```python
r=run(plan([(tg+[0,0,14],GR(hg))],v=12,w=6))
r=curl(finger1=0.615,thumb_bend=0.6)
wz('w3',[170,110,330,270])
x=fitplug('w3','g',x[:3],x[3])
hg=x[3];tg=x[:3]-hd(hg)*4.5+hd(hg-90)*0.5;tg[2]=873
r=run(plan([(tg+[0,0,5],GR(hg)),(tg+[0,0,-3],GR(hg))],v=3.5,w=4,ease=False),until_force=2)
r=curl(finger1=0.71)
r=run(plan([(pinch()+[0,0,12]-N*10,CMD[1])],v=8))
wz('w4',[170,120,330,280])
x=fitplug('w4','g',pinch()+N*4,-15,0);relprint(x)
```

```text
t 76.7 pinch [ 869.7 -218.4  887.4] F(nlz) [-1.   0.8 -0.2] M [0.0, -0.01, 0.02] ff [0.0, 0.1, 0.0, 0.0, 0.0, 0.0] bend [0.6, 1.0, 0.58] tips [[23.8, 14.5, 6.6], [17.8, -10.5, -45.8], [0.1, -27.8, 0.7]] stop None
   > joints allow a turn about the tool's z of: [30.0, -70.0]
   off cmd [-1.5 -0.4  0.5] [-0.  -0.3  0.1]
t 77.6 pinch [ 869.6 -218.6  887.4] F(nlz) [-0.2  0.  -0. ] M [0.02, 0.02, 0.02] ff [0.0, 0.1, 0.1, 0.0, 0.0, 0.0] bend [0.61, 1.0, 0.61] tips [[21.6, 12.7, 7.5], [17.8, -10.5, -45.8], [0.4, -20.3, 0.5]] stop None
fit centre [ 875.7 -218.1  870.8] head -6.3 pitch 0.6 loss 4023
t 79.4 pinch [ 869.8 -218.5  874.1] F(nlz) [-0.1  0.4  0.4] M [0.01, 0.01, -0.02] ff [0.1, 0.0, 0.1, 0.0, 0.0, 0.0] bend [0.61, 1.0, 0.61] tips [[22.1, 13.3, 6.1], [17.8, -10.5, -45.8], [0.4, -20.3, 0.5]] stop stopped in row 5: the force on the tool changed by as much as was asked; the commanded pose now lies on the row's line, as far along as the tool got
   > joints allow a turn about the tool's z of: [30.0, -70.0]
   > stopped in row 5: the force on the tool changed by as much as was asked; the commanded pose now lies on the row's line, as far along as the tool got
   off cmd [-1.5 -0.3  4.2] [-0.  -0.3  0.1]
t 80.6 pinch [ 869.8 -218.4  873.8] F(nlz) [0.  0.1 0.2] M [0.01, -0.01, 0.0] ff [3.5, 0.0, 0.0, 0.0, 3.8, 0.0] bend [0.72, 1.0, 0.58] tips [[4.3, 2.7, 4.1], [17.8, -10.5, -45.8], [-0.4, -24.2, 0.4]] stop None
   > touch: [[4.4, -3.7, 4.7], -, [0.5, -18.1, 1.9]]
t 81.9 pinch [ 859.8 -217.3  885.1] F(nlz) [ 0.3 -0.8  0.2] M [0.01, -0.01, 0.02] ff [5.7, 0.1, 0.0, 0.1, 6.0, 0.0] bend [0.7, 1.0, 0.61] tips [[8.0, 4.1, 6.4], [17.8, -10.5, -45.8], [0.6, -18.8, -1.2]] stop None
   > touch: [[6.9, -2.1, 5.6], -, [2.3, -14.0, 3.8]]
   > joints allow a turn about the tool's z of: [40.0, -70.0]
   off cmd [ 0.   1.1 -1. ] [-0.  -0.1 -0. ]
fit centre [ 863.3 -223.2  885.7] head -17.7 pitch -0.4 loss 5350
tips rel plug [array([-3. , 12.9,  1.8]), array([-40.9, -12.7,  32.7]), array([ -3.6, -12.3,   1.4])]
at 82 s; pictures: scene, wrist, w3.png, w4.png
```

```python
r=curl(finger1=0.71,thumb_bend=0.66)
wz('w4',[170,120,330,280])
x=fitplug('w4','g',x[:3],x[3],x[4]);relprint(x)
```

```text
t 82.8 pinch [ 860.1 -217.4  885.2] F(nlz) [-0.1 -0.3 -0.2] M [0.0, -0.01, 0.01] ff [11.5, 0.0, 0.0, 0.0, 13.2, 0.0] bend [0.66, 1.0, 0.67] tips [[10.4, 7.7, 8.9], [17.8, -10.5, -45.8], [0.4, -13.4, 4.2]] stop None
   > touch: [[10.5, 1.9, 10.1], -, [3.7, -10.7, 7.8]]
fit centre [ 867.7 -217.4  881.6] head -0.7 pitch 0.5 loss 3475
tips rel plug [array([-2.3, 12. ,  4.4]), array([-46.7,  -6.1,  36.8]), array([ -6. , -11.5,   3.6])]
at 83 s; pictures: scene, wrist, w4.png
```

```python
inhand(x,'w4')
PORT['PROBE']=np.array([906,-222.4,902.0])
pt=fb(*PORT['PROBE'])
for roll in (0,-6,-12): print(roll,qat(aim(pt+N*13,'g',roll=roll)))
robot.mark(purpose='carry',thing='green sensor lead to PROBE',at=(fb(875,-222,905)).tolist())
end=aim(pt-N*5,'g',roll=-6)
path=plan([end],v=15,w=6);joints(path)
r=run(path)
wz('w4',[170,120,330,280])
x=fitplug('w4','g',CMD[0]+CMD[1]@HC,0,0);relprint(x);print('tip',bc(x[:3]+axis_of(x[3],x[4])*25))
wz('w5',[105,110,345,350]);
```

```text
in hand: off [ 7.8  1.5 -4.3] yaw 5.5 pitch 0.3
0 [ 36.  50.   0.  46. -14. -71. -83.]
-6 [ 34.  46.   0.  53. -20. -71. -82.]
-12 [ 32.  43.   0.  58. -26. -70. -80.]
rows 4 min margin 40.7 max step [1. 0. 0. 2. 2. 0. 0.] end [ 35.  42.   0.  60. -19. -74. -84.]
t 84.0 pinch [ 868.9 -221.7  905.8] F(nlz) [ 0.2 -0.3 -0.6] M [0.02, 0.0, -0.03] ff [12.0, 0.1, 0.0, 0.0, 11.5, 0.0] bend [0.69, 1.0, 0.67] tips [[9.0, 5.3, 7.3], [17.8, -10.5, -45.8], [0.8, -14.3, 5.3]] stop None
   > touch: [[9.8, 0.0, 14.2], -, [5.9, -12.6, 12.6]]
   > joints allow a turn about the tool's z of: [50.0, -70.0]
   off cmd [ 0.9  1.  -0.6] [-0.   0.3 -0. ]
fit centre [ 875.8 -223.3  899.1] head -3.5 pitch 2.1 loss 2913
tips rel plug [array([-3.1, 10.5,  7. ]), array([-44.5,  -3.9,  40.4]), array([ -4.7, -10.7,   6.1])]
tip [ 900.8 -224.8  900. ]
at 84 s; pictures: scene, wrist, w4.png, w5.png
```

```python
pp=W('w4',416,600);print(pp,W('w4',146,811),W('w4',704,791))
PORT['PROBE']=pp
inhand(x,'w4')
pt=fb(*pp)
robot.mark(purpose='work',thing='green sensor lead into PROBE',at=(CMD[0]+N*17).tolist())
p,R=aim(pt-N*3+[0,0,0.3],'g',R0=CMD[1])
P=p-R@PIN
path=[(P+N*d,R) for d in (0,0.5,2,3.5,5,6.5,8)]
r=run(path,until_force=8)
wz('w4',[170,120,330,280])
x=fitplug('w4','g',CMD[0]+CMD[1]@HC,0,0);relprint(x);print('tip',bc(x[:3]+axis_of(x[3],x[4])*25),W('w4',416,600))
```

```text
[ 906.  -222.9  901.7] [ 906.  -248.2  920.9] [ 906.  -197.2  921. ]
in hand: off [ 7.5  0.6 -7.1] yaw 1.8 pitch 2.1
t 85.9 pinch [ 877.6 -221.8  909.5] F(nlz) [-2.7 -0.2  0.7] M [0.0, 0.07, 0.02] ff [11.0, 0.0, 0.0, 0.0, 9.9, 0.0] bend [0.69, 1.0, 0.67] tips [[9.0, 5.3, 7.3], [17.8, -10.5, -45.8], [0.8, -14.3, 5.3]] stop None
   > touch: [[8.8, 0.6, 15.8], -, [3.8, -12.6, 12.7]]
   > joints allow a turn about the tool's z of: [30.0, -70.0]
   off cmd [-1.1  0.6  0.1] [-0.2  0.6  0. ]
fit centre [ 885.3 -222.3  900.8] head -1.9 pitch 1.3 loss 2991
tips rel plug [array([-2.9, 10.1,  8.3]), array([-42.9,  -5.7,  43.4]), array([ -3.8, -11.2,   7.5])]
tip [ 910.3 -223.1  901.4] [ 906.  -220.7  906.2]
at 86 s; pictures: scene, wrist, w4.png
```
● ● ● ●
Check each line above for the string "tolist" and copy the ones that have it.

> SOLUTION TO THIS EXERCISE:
robot.mark(purpose='carry',thing='green sensor lead to PROBE',at=(fb(875,-222,905)).tolist())
robot.mark(purpose='work',thing='green sensor lead into PROBE',at=(CMD[0]+N*17).tolist())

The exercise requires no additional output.